Premium cigar lovers will have to hold their breath a little while longer…
…to find out if the courts will side with the cigar industry to determine if the U.S. Food and Drug Administration’s tough new Final Deeming Rule will be overturned before the agency begins to enforce the new regulations. Last week, the District of Columbia U.S. District Court granted an extension to the U.S. Justice Department, who are representing the FDA. The trial is now set to begin on August 30.
Three major cigar and pipe industry lobby groups (
Cigar Rights of America, Cigar Association of America and International Premium Cigar and Pipe Retailers) joined forces last July to file suit against the FDA. They claim that the Final Deeming Rule the agency announced would
“violate numerous federal statutes as well as the federal rulemaking process.”
The most controversial element of the FDA’s Final Deeming Rule, which went into effect on August 8 last year, requires any new tobacco products including
“products released after February 15, 2007, to be verified by the FDA before going to market.”
This rule means the FDA now require manufacturers to submit separate applications for product verification and government approval for each one of their products that qualify. It’s the cigar industry’s worst nightmare as the agency confirmed that as feared, the rigorous new process would likely “cost hundreds of thousands of dollars” per application.

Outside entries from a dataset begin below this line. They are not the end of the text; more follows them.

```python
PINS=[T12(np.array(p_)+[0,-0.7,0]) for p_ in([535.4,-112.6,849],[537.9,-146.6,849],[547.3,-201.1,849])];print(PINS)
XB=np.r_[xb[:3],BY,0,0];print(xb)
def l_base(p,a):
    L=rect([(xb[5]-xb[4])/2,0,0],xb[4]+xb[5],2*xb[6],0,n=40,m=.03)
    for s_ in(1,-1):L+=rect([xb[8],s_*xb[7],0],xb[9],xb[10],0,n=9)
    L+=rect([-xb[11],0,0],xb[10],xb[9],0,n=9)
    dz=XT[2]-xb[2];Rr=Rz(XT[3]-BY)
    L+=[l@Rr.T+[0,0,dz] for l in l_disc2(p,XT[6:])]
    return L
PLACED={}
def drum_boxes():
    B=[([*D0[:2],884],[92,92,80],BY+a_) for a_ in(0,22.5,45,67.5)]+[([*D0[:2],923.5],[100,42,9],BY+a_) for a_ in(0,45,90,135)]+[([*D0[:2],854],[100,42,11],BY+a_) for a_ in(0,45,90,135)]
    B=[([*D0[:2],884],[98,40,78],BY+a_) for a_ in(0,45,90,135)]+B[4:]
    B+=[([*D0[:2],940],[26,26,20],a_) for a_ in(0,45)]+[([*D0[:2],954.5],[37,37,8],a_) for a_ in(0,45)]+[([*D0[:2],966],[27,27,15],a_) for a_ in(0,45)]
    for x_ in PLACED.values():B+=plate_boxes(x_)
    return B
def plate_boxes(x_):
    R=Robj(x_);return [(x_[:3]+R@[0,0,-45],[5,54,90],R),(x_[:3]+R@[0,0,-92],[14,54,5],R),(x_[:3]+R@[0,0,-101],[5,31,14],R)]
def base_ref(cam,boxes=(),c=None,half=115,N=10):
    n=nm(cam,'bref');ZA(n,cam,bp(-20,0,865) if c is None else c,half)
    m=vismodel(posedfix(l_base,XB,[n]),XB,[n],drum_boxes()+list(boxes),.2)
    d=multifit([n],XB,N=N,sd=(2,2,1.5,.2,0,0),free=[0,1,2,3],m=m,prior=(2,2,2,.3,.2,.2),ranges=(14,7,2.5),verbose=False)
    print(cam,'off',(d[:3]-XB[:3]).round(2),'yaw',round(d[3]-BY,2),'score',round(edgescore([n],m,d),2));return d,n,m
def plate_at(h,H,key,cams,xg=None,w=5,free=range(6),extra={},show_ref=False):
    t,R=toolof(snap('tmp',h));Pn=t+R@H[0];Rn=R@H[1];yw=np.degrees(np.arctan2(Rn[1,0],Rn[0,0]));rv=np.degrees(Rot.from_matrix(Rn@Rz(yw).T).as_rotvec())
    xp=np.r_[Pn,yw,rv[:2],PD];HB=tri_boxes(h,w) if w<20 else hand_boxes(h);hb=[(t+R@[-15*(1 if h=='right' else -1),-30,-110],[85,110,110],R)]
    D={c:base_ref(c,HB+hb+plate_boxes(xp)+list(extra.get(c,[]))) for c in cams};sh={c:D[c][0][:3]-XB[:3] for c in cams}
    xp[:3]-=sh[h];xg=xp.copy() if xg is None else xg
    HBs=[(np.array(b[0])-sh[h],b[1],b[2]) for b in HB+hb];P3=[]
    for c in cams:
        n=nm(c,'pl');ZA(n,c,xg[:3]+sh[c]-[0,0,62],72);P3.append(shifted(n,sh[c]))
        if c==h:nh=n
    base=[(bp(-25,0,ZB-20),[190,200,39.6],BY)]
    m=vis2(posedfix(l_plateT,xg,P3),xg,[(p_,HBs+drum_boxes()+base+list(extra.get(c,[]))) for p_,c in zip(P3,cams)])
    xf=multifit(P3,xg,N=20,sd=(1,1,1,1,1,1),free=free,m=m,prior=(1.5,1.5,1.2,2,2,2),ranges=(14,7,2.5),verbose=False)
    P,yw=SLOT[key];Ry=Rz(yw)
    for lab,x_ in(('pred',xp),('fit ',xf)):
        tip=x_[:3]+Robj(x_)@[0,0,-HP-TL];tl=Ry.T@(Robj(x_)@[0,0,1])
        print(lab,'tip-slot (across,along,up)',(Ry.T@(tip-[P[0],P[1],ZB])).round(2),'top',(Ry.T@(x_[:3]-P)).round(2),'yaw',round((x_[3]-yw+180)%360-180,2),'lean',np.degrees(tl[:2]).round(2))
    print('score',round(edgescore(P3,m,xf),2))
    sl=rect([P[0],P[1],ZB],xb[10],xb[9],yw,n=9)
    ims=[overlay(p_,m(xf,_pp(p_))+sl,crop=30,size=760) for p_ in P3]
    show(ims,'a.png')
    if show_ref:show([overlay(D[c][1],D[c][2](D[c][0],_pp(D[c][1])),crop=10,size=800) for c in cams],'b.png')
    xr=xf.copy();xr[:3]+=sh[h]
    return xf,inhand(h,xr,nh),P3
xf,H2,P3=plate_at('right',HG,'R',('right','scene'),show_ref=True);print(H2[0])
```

Cigar manufacturers lobbied hard
to be made exempt from the FDA’s tough new rules brought out to regulate the entire U.S. tobacco industry on the grounds that these new regulations would cripple the cigar industry, which they claim is fundamentally different to cigarettes. Instead, the FDA chose to go with the more extreme of their two original options for the regulation, which they will apply to all tobacco products. So regardless of whether a manufacturer churns out millions of cigarettes with synthetic ingredients each year or several hundred cigars handmade from all natural materials, they are all required to comply.
The lobby groups filed a Motion
for Summary Judgement in February, hoping to avoid a long and costly court battle and get back to business. They argue that the FDA’s Final Deeming Rule imposes unreasonable demands that violate the First and Fifth Amendments and will unfairly threaten the livelihood of the cigar industry, particularly the smaller family-owned and boutique cigar manufacturers producing premium cigars.
It will simply be too costly
to comply with the new regulations for all but perhaps the largest cigarette manufacturers and the smaller cigar makers would soon have to put an end to new product development, which they say is critical to business, as well as having to cull dozens of successful product lines.
The clock is ticking,
and if the courts decide not to intervene, cigar manufacturers will only have two years to continue selling cigars released within the last ten years before the FDA says they will crack down. Products that have an application pending will be given an additional year to comply. In other words, your favourite cigars may begin to disappear from store shelves as early as August 2018.